Most affected males and some women affected, have characteristic facial features, including a prominent forehead, widely spaced eyes and tilted down, short nose with a wide tip and a wide mouth with full lips. These features become more pronounced with age. Hands have short and tapered fingers. Additional features include short stature, microcephaly, kyphoscoliosis and other skeletal abnormalities.

Mutations Coffin-Lowry syndrome of are in the RPS6KA3 gene, located on the short arm of chromosome X (Xp22.2-p22.1). This gene encodes a protein that is part of a family called ribosomal S6 kinases (RSKs) which are involved in signaling within cells. RSK is believed that proteins play a role in several important cellular processes, including cell growth and division, cell specialization and apoptosis. In addition, it is believed that this protein helps control the activity of other genes and plays an important role in the brain. The protein is involved in cell signaling pathways required for learning, memory and long term survival of nerve cells.

They have identified more than 125 mutations in the gene RPS6KA3 in people with Coffin-Lowry Syndrome of. All these mutations reduce or eliminate the activity of the protein RPS6KA3. Some mutations inserted or deleted gene in the genetic material or change the instructions to encode the protein gene. Other mutations change the amino acids in the protein RPS6KA3. These genetic mutations result in the synthesis of little or no protein RPS6KA3; however, it is unclear how the deficiency or absence of this protein causes the symptoms of Coffin-Lowry syndrome. RPS6KA3 functional protein seems to be important for learning and memory, but its role in the skeleton is unknown. In some people with the characteristics of Coffin-Lowry syndrome they have not been identified mutations in the gene RPS6KA3. In these cases, the cause of the condition is unknown.

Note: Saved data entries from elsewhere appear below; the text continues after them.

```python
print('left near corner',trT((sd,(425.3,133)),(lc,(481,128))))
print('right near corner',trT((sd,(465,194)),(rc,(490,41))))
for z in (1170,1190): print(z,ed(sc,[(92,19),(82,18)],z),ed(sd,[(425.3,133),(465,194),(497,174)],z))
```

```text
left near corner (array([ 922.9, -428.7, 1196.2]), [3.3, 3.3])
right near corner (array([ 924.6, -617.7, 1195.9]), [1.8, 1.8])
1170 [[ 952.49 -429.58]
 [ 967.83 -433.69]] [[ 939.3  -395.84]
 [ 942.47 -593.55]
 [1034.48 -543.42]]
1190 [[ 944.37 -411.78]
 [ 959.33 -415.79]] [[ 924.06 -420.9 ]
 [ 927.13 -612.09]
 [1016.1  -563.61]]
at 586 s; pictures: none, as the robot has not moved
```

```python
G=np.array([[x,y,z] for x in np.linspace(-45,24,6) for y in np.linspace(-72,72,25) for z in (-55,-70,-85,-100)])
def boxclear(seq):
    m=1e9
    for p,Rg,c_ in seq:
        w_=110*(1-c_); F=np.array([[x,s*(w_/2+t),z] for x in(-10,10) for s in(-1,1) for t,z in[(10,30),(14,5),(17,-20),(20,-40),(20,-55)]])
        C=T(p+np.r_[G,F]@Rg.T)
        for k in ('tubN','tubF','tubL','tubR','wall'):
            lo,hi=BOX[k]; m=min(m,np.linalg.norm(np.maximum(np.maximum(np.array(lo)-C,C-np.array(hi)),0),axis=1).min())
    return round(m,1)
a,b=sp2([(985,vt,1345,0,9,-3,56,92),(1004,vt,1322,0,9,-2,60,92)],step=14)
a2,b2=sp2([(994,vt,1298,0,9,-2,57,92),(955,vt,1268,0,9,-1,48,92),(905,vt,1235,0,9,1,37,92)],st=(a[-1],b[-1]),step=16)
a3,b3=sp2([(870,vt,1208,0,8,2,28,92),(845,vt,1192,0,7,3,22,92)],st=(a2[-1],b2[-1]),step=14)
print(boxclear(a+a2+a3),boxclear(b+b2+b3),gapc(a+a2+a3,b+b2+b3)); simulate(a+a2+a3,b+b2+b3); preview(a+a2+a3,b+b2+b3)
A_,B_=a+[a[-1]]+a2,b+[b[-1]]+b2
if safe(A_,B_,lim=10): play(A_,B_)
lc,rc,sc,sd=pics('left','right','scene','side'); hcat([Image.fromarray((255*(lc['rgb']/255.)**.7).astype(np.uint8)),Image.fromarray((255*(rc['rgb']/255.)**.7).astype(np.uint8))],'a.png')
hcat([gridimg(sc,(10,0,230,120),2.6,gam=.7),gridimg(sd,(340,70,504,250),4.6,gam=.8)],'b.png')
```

They have identified mutations in the gene RPS6KA3 in some people with intellectual disabilities, but they do not have most of the other characteristics of Coffin-Lowry syndrome. Because the RPS6KA3 gene is on the X chromosome, this disorder is known as mental retardation X - linked

The Coffin-Lowry syndrome is inherited as a dominant pattern linked to chromosome X. An alteration is considered X-linked if the mutated gene that results in the development of patrology is on the X chromosome, one of the two chromosomes sex. Inheritance is dominant if a copy of the altered gene in each cell is sufficient to express the condition. In most cases, males, who have one X chromosome in each cell, signs and symptoms more severe disease than women, who have two X chromosomes in each cell. A feature of the X-linked inheritance is that fathers can not pass X-linked traits to their sons chromosome. Between 70 and 80 percent of people with Coffin-Lowry syndrome have no history of the disease in their families. These cases are due to new mutations in the gene RPS6KA3. The remaining 20 to 30 percent of affected individuals have other family members with Coffin-Lowry syndrome.

Tests in IVAMI: in IVAMI perform detection of mutations associated with Coffin-Lowry syndrome, by complete PCR amplification of the exons of the gene RPS6KA3, and subsequent sequencing.

Samples recommended: EDTA blood collected for separation of blood leukocytes, or impregnated sample card with dried blood (IVAMI may mail the card to deposit the blood sample).